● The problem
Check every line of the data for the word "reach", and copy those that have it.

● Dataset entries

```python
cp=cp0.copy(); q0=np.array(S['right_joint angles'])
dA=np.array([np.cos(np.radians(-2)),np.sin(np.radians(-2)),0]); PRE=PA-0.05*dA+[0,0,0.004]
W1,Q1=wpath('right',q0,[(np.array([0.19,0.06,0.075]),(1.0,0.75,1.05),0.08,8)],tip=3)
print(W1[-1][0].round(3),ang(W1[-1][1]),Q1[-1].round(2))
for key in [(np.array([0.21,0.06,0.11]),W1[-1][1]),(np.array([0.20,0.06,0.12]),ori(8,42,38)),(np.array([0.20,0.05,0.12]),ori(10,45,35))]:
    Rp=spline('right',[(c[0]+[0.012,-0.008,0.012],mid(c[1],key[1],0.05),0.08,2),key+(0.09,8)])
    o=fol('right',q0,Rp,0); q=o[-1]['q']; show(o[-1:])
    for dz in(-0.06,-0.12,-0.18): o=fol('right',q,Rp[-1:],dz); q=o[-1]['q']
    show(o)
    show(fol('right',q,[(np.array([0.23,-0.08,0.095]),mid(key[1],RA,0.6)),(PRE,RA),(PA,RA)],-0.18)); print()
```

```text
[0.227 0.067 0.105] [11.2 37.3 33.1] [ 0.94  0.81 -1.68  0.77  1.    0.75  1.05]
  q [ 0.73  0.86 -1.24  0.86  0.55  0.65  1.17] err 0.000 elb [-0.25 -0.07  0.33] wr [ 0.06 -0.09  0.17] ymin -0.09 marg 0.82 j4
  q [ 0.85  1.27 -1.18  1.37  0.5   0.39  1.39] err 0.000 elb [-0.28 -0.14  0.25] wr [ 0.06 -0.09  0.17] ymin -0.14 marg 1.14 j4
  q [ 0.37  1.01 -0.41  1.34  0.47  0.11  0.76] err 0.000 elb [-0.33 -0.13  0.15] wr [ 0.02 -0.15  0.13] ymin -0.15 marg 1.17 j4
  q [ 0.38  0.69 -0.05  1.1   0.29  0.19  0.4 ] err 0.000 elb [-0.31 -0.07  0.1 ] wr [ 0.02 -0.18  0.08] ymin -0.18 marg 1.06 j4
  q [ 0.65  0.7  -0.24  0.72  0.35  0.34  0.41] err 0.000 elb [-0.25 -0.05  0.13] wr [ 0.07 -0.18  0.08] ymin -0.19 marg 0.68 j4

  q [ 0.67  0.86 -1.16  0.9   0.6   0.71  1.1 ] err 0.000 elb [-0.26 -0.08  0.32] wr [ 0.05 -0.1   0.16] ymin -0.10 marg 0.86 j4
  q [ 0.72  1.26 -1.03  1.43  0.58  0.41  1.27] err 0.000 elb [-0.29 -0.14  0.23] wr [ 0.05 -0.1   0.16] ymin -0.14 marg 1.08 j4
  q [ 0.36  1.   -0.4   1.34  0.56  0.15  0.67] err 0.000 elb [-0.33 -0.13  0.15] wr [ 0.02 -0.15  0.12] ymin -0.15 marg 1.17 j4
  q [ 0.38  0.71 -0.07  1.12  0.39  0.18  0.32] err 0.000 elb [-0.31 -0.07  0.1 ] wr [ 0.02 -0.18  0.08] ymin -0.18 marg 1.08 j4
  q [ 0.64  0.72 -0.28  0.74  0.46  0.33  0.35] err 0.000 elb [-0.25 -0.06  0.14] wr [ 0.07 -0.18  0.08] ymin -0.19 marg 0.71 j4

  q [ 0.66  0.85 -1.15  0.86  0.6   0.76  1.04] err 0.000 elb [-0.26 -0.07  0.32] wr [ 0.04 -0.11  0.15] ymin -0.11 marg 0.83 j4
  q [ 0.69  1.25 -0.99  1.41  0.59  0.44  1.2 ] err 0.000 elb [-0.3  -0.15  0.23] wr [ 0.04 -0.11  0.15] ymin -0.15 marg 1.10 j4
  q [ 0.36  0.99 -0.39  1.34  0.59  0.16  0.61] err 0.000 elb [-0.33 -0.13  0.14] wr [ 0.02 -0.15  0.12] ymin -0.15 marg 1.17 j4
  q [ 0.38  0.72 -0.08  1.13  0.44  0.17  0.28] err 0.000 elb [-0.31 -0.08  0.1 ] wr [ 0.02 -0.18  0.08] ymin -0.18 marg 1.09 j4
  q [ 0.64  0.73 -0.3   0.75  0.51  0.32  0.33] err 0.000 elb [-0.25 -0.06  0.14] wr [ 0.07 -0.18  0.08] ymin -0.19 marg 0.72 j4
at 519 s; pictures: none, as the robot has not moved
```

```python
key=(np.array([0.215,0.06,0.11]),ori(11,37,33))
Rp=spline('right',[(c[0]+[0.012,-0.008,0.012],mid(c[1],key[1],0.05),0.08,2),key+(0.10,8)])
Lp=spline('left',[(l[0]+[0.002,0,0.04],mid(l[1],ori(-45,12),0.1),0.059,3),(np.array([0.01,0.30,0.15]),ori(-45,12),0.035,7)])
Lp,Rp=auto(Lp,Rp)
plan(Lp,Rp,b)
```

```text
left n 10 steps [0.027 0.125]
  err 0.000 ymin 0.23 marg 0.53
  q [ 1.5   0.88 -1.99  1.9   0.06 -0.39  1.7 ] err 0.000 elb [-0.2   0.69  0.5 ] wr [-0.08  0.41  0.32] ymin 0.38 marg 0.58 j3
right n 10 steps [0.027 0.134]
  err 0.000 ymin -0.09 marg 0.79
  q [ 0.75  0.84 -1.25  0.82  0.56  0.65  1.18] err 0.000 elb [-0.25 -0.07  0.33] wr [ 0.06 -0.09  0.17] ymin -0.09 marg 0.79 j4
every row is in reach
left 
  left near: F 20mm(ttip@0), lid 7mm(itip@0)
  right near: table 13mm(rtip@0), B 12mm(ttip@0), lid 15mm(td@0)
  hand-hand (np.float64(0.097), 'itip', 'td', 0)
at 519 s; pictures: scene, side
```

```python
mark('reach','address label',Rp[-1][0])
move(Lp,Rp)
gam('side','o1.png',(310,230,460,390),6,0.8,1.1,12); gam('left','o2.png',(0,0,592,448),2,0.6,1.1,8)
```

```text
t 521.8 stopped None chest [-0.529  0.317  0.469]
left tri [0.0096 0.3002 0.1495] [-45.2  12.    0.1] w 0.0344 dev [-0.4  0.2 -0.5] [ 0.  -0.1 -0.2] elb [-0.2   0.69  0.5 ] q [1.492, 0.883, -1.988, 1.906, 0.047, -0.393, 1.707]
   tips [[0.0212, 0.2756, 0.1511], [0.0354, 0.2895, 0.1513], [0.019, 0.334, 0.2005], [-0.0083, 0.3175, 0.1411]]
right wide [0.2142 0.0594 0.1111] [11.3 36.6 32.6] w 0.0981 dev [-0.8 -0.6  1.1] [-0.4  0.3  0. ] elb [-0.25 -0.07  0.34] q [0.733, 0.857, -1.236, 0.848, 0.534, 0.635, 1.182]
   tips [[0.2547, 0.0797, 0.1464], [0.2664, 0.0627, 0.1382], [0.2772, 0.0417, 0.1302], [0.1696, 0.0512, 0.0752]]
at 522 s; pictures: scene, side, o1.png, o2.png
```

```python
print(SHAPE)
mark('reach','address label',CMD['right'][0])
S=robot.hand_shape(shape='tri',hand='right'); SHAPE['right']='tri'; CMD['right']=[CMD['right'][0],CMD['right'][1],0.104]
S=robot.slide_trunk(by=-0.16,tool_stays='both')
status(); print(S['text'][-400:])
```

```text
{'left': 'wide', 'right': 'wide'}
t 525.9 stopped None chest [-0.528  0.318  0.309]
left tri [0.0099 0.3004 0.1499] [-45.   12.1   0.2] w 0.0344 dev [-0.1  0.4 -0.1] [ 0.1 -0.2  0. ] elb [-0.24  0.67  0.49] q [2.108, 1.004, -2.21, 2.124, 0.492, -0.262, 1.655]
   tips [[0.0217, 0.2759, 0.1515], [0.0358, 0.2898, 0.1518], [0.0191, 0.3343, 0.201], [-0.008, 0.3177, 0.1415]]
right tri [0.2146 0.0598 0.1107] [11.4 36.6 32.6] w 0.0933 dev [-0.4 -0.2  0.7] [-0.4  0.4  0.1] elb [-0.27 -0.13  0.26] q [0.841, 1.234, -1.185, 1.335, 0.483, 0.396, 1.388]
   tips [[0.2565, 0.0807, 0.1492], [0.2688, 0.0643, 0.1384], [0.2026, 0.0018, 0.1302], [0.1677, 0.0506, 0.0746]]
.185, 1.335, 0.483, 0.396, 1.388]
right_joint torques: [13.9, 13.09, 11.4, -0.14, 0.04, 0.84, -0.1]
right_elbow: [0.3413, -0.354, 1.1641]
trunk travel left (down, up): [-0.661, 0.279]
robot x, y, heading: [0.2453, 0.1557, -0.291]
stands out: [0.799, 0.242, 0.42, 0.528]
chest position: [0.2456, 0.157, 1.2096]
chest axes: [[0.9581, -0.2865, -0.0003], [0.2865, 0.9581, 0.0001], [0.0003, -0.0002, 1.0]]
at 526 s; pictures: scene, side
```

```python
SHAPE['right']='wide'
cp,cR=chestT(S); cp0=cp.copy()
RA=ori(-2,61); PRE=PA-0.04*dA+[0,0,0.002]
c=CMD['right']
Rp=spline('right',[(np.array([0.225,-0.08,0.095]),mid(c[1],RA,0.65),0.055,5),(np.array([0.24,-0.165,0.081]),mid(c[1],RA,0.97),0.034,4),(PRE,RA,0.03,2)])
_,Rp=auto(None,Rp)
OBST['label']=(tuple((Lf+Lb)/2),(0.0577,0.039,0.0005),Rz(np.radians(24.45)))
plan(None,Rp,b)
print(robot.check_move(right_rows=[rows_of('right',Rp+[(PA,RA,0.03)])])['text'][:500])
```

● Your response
every row is in reach
mark('reach','address label',Rp[-1][0])
mark('reach','address label',CMD['right'][0])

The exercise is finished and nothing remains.